Deere & Co. (NYSE:DE) delivered a stronger-than-expected fiscal first-quarter performance and modestly lifted its 2026 outlook on Thursday.

“While the global large agriculture industry continues to experience challenges, we’re encouraged by the ongoing recovery in demand within both the construction and small agriculture segments,” said John May, chairman and CEO of John Deere.

“These positive developments reinforce our belief that 2026 represents the bottom of the current cycle and provides us with a strong foundation for accelerated growth going forward.”

Analyst View

RBC Capital Markets analyst Sabahat Khan said Deere reported fiscal first-quarter results that topped expectations and modestly raised its fiscal 2026 outlook, reinforcing the view that the agriculture equipment cycle may be nearing a bottom.

Following the results, RBC raised its price forecast on Deere to $736 from $541 and reiterated its Outperform rating, citing improving earnings visibility and increased confidence in the company’s longer-term growth trajectory.

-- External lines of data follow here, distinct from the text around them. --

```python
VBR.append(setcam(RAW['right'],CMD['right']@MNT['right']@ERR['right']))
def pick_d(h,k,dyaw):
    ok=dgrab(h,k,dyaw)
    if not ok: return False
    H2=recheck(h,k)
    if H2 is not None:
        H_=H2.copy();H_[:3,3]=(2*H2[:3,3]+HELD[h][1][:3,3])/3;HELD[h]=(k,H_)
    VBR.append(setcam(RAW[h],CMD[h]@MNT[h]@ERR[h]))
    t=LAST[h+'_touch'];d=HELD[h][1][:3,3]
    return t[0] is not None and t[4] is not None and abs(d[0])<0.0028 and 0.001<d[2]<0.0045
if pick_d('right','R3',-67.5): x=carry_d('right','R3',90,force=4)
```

Equipment Operations showed momentum, with net sales rising 17.5% year over year as higher shipment volumes and favorable foreign exchange more than offset muted pricing.

By segment, Production and Precision Ag increased 3.1% year over year, Small Ag and Turf climbed 24.0%, and Construction and Forestry rose 33.9%, driven primarily by volume and foreign exchange tailwinds.

Margins Face Tariff Pressure

Profitability, however, faced pressure. Equipment Operations operating margins declined 184 basis points year over year to 5.9%, largely due to tariff impacts. Management reiterated expectations for about $1.2 billion in direct tariff expenses in fiscal 2026.

Despite these headwinds, Deere modestly improved its fiscal 2026 outlook across most of its portfolio, with only South America tractors and combines revised lower. The updated guidance implies about a $375 million increase at the midpoint of Equipment Operations net income and roughly a $500 million improvement at the midpoint of Equipment Operations operating cash flow.

Farm Backdrop Steady

Khan described the agricultural backdrop as steady rather than robust. Global crop production remains stable, farm income expectations are improving modestly, and recent policy support and commodity demand signals, including China’s return to U.S. soybean purchases, provide incremental support.

Dealer inventory drawdowns through 2025 have better aligned production with retail demand. Management continues to view 2026 as a potential cycle trough, positioning 2027 for a healthier recovery if replenishment follows.

On valuation, Khan raised the price forecast to $736, applying a roughly 32-times multiple to RBC’s fiscal 2027 adjusted EPS estimate of $23.02. The premium multiple, he said, is supported by improving earnings quality and the potential for renewed growth as the cycle turns.

Street Turns More Bullish

Other analysts also turned more bullish on Deere. UBS’ Steven Fisher maintained a Buy rating and raised his price forecast to $775 from $535, while Truist Securities’ Jamie Cook reiterated a Buy rating and increased her forecast to $793 from $612. Bank of America Securities’ Ross Gilardi maintained a Neutral rating and raised his price forecast to $672 from $502.

DE Price Action: Deere shares were down 0.54% at $658.42 at the time of publication on Friday. The stock is approaching its 52-week high of $674.18, according to Benzinga Pro data.